As polícias Civil e Militar preferem não indicar os locais mais perigosos para se frequentar durante o período noturno. Os policiais consideram que isso poderia trazer duas consequências ruins: estigmatizar os moradores daqueles lugares e ‘‘espantar’’ os ladrões e assaltantes para outras regiões, facilitando a fuga deles das operações de investigação e repressão que já estão em desenvolvimento.
Os registros de ocorrências pelas duas polícias ao longo dos últimos meses, no entanto, servem para montar um mapa com o pontos mais inseguros e perigosos da Cidade.
Dados do relatório de atendimentos da Polícia Militar (PM) mostram que os marginais são muitos e atacam em todas as regiões. De janeiro a agosto deste ano, foram registradas 1.665 ocorrências na região sul, 2.125 no centro, 2.414 na região oeste, 3.365 na norte, e 3.877 na leste.
A maior parte dos crimes é contra o patrimônio - roubos de casas com arrombamentos, de automóveis -, com um total de 5.198 casos. Os assaltos a mão armada - crimes contra a pessoa - foram 840.
A PM realizou 3.096 detenções naqueles oito meses. Do total, 82 delas foram referentes ao consumo e tráfico de tóxicos.
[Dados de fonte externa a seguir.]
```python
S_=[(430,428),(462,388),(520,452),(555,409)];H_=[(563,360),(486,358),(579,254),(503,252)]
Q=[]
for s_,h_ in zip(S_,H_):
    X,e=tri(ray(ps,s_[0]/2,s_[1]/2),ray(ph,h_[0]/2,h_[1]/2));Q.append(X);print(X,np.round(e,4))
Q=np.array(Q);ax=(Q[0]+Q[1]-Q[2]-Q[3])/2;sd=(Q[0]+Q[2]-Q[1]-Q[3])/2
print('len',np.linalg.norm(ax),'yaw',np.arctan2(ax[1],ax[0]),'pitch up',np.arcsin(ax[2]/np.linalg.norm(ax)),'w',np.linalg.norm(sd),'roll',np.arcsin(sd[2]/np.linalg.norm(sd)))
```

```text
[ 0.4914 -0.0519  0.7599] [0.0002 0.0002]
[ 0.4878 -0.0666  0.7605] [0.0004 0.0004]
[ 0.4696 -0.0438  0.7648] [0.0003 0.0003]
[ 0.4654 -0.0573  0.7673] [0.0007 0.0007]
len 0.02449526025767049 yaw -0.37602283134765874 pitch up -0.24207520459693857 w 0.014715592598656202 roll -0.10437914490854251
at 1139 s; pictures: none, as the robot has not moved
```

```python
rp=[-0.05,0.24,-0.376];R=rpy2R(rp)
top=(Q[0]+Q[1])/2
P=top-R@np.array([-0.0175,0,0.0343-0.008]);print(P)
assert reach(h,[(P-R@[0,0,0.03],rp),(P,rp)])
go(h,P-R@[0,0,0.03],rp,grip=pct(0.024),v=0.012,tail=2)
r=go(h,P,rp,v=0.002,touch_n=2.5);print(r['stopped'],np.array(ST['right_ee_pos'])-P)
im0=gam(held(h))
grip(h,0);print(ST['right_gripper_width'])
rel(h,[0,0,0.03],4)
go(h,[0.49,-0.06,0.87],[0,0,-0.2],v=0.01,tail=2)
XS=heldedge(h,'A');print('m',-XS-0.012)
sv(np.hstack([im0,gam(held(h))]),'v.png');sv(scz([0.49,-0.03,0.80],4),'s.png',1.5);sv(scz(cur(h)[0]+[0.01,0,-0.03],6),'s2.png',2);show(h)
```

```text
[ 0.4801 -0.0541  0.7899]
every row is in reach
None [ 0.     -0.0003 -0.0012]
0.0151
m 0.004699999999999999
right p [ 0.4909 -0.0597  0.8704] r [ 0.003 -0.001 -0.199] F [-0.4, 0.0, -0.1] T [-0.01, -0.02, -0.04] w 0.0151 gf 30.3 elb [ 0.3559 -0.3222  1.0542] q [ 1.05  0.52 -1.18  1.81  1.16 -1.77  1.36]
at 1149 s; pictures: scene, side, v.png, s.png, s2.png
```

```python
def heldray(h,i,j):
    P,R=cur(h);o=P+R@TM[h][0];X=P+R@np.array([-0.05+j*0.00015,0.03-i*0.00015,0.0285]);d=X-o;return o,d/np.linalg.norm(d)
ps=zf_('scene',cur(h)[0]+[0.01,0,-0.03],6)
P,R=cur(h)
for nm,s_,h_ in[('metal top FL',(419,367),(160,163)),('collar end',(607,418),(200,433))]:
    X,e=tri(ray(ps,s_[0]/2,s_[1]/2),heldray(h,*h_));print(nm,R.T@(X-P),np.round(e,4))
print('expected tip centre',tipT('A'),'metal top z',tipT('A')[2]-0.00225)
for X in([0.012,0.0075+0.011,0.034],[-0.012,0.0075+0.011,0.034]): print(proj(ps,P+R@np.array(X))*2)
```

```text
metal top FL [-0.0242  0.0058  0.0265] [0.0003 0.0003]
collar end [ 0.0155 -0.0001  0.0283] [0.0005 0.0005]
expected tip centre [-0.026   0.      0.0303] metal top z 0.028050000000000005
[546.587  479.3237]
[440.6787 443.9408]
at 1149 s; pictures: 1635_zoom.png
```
No tocante a roubos, assaltos e agressões, os locais de maior incidência estão no centro ou nas proximidades da região central da Cidade. Os principais são: estacionamento atrás do Fórum e da Prefeitura; rua sem saída ao lado da pista de cooper do lago Igapó 1; ruas que circundam o Zerão; parte da rua Piauí que corta o Bosque-Zerinho; praça Marechal Floriano (ao lado da Catedral); praça Rocha Pombo (entre a antiga rodoviária e o Terminal Urbano); avenida Duque de Caxias (entre os cruzamentos com a avenida Leste-Oeste e rua Maranhão, nas proximidades da antiga Cadeia da Sergipe); vizinhança da Rodoviária e do estádio VGD; estacionamento do Estádio do Café; e semáforos da avenida Tiradentes.
Estes são, de acordo com o registro de ocorrências e relatos de vítimas - muitas das quais sequer deram queixa na polícia por razões pessoais -, os pontos críticos no tocante à insegurança noturna e à possibilidade de se tornar alvo de crimes contra a pessoa em Londrina.